À quelques mètres, un camion décharge ses bovins, lourds et agités. La poussière se soulève en nuage, couvrant tout d’un voile ocre. Modou Fall, président de la section des éleveurs de Dakar, supervise le déchargement, sa casquette vissée sur la tête.
« Au niveau des frontières, un travail intense est fait. Aucun camion ne transporte un animal malade, c’est la consigne. Les chauffeurs, à Kayes notamment, sont sensibilisés. On leur dit de ne pas trop s’aventurer dans les foirails de mouton ou de vaches », informe-t-il. Dans une allée latérale, les marchands s’affairent. Leurs visages sont burinés par le soleil et les années. Pathé Sow, vendeur de bovins depuis trente ans, s’appuie sur sa canne de bois, le regard perdu dans les bêtes. « Nos animaux viennent du Mali, du Burkina Faso. Ils ne sont pas vaccinés. On les prend et on les vend. Mais la maladie dont on parle, la fièvre, n’est pas encore arrivée au Sénégal », dit-il, les yeux rivés sur un potentiel client. Haussant les épaules, il soupire, puis lâche, d’une voix basse.
« Franchement, je pense que cette maladie n’existe pas. Je ne connais personne qui a eu le coronavirus. » Tel un mot d’ordre, ses collègues s’approchent pour répéter la même phrase. Mais Idy Ka objecte : « Les éleveurs doivent être attentifs aux consignes des autorités. Nous ne connaissons rien à la santé. Je suis les directives à la lettre. Dans ce pays, les gens nient trop facilement. On doit faire confiance aux services vétérinaires ». Son ton est ferme, presque paternaliste. Dans ses yeux, une lucidité rare celle d’un homme qui a vu trop de bêtes mourir pour douter encore. « Je crois à l’apparition de cette maladie », insiste le patriarche dont les années de labeur semblent tatouées au visage. Dans le foirail, les conversations se font plus rares, plus lentes. On parle des rumeurs venues du Nord : un troupeau décimé près de Podor, un éleveur malade à Richard-Toll, un vétérinaire qui aurait vu des cas suspects. Personne ne sait. Tout le monde a entendu. Pathé Sow, dont la famille se trouve à Rosso, exprime son scepticisme face à l’annonce d’un décès par les autorités. «Des gens que je connais, personne ne sait qui c’est», affirme-t-il, concluant que « ette maladie n’existe pas ».
Lorsque le muezzin a lancé l’appel à la prière de 14h, une sérénité précaire a enveloppé le lieu. Dans la petite mosquée du parc, des éleveurs s’agenouillaient et priaient en silence, implorant sans doute la protection divine pour leurs troupeaux. Selon Ifra Sow, l’État a mis un dispositif de veille. « Nous faisons ce que nous pouvons. Mais cette maladie, si elle arrive ici, il faudra plus que des prières », confie-t-il, fataliste. À Diamaguène, la maladie est encore loin. En attendant, l’économie et la foi s’enlacent dans un équilibre précaire.

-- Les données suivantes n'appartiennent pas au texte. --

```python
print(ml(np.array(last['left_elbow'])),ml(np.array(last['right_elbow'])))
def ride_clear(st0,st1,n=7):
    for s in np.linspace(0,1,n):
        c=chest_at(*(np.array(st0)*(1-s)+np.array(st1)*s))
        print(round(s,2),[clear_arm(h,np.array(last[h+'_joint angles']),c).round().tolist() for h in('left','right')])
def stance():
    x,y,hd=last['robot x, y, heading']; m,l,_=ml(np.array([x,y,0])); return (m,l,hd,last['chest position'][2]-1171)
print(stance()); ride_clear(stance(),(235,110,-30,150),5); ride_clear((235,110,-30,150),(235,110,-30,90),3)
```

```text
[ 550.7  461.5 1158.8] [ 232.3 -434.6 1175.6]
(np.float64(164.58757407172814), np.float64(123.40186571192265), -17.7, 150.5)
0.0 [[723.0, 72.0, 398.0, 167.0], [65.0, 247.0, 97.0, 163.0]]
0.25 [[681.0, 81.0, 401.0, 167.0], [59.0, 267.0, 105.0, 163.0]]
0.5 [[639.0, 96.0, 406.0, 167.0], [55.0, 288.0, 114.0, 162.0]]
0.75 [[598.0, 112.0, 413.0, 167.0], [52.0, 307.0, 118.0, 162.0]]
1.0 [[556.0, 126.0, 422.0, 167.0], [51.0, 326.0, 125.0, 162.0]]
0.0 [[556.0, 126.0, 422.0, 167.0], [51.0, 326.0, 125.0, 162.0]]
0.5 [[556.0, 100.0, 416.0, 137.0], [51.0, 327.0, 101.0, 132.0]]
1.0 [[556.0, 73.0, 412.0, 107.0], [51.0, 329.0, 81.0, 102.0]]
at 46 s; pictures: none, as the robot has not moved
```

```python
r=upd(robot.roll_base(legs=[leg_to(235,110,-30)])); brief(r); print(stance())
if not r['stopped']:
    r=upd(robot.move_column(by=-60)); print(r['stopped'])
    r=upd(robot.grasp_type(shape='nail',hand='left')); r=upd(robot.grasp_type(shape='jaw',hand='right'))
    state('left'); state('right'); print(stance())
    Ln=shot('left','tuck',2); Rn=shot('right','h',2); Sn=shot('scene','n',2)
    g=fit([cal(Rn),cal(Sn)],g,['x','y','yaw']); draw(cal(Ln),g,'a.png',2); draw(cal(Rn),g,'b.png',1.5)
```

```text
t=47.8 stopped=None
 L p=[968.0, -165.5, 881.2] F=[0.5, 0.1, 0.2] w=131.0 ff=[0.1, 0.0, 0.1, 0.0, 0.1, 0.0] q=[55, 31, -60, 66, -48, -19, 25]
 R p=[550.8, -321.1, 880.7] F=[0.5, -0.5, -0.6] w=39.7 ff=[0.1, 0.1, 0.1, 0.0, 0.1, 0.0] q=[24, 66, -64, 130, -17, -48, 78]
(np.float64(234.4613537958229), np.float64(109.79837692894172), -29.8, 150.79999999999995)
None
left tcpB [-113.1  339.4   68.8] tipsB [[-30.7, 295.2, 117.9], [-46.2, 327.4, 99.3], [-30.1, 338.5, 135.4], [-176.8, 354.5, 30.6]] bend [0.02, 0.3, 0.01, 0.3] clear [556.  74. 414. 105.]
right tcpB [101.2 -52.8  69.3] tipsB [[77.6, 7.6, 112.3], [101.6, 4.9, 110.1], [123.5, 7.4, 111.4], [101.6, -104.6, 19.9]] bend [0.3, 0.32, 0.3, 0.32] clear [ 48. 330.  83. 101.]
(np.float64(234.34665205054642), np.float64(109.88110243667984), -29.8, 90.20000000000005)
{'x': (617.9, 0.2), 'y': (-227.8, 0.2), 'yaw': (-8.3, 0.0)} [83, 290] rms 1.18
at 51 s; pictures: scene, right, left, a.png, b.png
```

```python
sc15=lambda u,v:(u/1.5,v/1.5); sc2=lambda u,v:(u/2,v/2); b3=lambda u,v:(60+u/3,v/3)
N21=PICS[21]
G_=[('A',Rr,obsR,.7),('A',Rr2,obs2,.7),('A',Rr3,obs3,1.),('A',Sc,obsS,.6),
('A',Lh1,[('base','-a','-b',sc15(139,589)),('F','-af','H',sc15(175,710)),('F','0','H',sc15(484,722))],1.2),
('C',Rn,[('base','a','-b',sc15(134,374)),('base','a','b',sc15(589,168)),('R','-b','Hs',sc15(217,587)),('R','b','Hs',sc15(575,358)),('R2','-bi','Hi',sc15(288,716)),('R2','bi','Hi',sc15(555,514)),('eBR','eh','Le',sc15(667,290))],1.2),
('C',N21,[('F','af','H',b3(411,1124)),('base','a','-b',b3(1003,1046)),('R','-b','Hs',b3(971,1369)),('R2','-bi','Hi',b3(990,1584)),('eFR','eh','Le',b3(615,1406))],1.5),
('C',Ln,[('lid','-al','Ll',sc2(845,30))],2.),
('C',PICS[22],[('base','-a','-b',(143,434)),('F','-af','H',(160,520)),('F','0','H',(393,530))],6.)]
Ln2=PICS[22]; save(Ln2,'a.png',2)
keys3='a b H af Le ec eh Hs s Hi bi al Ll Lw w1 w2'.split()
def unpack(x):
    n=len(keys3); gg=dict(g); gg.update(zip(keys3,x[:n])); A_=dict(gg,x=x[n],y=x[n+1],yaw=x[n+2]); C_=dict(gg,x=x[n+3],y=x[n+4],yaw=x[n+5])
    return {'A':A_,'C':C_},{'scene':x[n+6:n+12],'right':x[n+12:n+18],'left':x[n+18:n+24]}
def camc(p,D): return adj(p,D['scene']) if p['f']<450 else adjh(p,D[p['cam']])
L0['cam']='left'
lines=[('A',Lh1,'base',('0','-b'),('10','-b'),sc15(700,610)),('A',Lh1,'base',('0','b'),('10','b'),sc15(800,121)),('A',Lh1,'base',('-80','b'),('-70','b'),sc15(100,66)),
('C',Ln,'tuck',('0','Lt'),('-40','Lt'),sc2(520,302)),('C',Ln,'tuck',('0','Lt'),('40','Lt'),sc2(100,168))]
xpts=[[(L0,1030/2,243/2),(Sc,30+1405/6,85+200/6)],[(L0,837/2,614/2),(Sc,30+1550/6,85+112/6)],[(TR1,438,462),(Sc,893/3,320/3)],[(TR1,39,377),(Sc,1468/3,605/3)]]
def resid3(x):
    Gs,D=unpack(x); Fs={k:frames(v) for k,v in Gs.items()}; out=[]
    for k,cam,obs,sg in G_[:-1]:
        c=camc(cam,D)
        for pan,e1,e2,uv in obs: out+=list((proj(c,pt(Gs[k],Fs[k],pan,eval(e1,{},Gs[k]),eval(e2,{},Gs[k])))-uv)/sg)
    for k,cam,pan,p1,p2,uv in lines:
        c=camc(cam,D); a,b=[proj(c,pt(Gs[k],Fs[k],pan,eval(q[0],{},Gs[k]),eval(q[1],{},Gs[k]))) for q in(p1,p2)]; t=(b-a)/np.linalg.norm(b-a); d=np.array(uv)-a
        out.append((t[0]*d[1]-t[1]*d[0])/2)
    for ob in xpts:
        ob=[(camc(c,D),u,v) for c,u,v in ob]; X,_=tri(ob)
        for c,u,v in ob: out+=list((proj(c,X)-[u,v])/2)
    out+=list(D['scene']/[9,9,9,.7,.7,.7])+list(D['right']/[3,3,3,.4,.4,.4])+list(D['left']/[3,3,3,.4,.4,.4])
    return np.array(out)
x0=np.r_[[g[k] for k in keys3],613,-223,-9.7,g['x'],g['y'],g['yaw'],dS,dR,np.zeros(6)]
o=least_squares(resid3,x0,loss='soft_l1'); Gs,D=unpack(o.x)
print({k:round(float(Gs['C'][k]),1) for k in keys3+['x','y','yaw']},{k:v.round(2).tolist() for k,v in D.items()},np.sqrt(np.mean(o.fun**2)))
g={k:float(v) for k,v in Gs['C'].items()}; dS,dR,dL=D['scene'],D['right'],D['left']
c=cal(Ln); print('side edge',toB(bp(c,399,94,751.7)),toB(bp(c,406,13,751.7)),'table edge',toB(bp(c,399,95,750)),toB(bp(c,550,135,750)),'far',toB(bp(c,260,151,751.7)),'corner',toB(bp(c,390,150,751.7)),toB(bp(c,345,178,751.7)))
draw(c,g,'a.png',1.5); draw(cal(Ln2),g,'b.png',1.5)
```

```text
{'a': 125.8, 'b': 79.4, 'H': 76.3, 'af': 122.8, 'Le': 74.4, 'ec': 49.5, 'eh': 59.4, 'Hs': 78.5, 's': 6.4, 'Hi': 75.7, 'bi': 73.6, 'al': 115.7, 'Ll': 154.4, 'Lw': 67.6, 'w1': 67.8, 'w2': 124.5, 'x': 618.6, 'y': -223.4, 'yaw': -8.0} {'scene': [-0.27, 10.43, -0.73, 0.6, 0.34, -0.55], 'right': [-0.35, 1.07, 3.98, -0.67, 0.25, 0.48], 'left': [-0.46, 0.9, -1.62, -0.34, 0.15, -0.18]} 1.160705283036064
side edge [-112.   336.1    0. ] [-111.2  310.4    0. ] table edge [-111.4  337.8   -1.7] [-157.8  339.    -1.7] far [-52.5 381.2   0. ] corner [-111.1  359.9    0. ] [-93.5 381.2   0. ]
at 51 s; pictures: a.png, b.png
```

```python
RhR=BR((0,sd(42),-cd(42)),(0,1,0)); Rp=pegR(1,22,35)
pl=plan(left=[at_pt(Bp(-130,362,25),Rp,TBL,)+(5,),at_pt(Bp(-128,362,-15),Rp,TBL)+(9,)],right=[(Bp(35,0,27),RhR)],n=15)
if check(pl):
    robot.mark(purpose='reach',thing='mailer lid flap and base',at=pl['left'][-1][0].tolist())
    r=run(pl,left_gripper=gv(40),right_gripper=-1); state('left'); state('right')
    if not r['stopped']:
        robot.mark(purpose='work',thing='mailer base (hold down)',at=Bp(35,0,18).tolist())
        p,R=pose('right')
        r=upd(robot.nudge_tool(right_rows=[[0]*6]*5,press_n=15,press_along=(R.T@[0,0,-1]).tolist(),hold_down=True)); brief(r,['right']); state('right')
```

« Ceux qui n’ont rien d’autre que leurs bêtes ne peuvent pas arrêter de travailler. Alors, nous prenons nos précautions. Nous lavons, observons et faisons confiance à Dieu », développe M. Sow. La fièvre n’est pas encore là. Mais, sa menace invisible et tenace flotte comme une buée sur les esprits. Entre déni, foi et prudence, les éleveurs de Diamaguène avancent, lucides ou résignés, sous le soleil ardent de l’hivernage finissant.